Comedy [relocated]: Throughout the unpleasantness, comedy is one of the main artforms that's been desperately trying to keep things going, and I wrote about some of my favourite online shows back in May. But audiences and comics both know that, much like with dance music, comedy thrives best in the live communal experience. So hooray for The New Normal, a just-finished festival of performing arts held in the ravishingly spaced-out open courtyard of the Royal Victoria Patriotic Building in Wandsworth. A quick skim of the programme confirmed your suspicions - it's a festival of acts that would have been at the Edinburgh Fringe this year, but aren't. The festival had theatre, music, magic, lots and lots of improvised sketch troupes, and - courtesy of our mates at Good Ship Comedy, who normally operate out of a pub in Camden - two nights of standup, hosted by regular compere Ben van der Velde.
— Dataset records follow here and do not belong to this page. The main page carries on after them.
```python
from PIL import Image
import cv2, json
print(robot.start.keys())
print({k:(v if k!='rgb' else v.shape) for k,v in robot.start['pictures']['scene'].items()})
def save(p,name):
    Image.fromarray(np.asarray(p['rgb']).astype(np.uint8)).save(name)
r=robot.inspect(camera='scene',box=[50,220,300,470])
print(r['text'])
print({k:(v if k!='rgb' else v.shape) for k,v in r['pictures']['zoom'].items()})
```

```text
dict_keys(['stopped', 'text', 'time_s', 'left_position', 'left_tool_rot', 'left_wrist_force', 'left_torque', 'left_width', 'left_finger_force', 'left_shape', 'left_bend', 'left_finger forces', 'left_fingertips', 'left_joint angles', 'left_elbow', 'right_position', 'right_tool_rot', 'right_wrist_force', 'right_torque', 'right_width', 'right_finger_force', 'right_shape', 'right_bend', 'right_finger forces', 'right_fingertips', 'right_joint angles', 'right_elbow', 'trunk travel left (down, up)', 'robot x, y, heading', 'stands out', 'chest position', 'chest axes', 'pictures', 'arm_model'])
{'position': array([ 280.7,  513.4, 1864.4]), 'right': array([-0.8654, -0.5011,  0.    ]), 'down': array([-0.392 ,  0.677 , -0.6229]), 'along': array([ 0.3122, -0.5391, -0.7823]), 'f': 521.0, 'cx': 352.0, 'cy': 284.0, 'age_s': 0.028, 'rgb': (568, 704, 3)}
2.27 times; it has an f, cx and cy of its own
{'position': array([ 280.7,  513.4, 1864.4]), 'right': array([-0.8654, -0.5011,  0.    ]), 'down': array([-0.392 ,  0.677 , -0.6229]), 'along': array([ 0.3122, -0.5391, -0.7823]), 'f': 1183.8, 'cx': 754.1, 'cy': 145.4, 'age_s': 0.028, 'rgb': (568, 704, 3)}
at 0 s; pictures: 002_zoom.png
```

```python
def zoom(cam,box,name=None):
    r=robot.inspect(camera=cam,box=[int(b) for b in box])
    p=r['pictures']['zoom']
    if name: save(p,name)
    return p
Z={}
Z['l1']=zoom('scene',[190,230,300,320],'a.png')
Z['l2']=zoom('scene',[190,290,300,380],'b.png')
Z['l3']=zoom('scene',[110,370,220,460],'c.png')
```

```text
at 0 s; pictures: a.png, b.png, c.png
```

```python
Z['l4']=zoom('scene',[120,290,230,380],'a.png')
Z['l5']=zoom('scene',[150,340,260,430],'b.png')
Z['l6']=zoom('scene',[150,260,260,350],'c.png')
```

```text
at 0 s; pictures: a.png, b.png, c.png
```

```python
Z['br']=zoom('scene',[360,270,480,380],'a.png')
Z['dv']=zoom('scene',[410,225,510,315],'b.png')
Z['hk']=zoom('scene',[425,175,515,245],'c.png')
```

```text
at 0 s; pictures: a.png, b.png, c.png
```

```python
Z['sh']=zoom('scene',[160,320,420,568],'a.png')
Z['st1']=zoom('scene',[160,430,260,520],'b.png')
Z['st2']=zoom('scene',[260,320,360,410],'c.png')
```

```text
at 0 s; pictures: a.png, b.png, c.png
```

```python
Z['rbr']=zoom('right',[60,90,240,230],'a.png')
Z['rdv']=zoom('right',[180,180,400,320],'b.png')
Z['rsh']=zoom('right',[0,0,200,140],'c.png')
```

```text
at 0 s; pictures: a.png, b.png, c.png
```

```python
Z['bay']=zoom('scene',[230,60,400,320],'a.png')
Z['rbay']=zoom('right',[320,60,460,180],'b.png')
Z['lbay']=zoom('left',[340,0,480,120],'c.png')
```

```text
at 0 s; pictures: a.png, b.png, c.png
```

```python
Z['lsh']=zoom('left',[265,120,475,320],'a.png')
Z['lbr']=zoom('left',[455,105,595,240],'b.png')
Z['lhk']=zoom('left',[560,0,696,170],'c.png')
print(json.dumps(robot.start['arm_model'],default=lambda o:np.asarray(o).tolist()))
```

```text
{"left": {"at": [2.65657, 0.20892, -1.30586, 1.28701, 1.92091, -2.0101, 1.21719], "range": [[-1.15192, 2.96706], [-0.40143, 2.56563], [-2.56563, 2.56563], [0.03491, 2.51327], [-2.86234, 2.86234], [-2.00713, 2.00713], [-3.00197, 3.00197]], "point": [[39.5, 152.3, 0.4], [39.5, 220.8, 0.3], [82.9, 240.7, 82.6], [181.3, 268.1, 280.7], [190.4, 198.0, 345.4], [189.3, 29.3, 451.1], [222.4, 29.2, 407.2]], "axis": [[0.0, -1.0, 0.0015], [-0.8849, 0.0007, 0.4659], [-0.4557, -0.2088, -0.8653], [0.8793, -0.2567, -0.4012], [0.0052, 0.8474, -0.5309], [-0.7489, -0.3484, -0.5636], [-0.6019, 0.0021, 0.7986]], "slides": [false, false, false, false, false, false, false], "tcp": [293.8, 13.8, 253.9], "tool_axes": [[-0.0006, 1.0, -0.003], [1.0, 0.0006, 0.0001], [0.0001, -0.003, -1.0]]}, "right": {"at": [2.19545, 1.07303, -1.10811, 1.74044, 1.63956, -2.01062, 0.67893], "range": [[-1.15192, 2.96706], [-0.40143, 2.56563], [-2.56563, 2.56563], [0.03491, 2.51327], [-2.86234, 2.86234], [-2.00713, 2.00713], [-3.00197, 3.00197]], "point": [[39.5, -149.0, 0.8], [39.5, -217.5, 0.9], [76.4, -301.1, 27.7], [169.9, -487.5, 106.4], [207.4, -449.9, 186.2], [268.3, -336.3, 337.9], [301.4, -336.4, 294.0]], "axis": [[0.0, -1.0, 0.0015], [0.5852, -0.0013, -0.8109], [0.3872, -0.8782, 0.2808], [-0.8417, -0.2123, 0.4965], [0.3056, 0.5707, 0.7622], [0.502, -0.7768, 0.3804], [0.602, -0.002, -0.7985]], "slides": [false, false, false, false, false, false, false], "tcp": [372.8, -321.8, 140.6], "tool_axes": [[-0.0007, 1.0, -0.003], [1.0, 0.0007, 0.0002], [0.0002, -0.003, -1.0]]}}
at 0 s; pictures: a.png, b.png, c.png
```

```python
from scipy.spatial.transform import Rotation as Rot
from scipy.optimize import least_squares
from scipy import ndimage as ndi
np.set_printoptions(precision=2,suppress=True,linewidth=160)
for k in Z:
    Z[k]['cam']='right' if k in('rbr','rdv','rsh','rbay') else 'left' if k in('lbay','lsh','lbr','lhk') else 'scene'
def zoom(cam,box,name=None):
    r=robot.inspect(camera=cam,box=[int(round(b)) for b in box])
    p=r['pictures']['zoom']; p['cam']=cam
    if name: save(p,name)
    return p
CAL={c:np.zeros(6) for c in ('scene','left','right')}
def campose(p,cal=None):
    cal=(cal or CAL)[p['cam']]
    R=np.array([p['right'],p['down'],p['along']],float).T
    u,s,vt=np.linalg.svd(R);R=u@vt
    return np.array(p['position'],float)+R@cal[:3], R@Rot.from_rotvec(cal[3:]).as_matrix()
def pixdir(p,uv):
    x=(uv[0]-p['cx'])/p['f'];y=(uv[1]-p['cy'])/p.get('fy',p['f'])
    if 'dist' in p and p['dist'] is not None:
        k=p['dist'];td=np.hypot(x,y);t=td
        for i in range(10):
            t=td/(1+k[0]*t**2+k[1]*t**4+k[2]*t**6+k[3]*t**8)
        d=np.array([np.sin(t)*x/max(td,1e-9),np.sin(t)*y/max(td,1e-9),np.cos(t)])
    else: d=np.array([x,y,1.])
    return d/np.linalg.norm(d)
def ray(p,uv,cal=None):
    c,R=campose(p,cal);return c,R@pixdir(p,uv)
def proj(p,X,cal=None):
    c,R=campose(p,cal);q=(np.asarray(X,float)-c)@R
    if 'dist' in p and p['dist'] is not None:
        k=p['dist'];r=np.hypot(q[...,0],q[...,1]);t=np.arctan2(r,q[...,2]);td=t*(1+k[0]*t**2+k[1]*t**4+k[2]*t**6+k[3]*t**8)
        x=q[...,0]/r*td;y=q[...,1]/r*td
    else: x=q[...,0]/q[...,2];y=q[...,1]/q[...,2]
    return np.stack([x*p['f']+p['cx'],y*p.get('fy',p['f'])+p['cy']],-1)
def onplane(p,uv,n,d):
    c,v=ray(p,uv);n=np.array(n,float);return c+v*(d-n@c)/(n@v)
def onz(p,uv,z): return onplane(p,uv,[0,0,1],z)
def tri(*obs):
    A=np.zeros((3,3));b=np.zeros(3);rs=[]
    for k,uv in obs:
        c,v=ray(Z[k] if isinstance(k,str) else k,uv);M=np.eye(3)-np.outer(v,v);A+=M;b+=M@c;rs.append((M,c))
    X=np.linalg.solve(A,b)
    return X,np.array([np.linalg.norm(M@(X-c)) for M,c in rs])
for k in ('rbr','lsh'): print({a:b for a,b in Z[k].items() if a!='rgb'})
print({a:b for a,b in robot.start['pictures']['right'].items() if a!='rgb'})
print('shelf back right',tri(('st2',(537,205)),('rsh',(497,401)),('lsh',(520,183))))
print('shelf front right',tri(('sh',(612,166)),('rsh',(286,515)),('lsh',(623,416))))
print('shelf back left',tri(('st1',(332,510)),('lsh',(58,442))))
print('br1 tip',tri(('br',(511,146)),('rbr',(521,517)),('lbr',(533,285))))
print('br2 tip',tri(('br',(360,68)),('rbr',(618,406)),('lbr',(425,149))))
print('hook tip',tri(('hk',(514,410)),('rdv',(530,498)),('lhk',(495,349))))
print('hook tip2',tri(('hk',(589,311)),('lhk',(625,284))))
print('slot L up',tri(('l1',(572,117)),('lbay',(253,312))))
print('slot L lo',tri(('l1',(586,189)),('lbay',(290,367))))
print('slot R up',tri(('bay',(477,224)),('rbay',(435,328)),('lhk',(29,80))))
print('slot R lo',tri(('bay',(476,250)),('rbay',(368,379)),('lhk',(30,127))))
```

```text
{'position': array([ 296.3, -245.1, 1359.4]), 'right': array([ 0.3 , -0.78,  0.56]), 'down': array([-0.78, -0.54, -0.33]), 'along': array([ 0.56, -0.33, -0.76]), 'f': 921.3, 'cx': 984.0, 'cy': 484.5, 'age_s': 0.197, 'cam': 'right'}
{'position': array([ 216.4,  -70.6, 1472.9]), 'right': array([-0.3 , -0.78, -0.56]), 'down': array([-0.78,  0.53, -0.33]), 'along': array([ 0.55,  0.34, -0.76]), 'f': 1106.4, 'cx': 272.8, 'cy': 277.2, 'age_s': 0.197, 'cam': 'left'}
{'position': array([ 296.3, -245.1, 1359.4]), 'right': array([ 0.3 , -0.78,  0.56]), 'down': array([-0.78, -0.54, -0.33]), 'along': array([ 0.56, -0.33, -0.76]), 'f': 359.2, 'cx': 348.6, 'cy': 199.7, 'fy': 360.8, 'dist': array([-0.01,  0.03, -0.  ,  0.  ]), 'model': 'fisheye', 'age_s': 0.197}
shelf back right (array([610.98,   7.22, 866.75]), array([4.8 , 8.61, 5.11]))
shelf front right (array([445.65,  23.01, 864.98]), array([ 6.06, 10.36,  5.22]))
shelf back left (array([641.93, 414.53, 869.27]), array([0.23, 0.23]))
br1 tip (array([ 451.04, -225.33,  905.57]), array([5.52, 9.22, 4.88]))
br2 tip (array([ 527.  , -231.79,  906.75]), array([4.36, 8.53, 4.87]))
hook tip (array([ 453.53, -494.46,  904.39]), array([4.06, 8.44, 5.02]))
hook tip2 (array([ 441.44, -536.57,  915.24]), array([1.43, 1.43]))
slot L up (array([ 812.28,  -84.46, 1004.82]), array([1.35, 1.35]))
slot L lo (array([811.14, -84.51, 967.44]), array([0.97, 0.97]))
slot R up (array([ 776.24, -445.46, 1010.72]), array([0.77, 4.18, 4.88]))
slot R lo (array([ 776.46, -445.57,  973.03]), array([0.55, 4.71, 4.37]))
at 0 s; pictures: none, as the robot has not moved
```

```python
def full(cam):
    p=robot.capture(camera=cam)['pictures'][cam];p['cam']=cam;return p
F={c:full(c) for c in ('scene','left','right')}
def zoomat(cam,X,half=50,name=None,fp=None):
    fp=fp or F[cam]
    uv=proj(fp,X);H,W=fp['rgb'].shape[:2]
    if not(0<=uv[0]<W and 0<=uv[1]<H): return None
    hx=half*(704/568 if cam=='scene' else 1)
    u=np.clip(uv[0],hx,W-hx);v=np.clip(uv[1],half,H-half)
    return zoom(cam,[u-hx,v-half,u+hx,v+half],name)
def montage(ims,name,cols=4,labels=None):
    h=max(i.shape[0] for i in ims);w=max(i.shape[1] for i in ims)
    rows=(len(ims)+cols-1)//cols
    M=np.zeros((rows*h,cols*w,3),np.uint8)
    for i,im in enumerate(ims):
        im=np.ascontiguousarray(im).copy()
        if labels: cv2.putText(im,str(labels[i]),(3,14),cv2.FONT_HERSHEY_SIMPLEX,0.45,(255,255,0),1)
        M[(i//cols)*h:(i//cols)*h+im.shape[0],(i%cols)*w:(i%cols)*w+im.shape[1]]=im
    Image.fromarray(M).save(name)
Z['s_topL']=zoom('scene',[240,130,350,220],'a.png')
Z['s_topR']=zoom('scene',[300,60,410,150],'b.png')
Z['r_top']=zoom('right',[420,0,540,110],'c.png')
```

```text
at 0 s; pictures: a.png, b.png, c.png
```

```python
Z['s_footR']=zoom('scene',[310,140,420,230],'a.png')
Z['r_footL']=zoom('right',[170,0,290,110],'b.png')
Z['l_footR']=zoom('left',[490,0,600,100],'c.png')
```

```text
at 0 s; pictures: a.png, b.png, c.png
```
The night we caught attended had a ridiculously strong bill of Sara Pascoe, Nathan Caton and Jessica Fostekew, all of whom looked as delighted to be performing in front of a real audience as we were to hear them. (Fostekew described her recent experience of performing at one of those newly-fashionable drive-in shows, where the only way people can express their amusement is by honking their horns, a sound that in every other circumstance we interpret as meaning 'LOOK OUT YOU'RE GOING TO DIE'. Laughter just works better.) Good Ship Comedy are looking to restart actual gigs in an actual room from September 7th, and it'll be interesting to see how that pans out.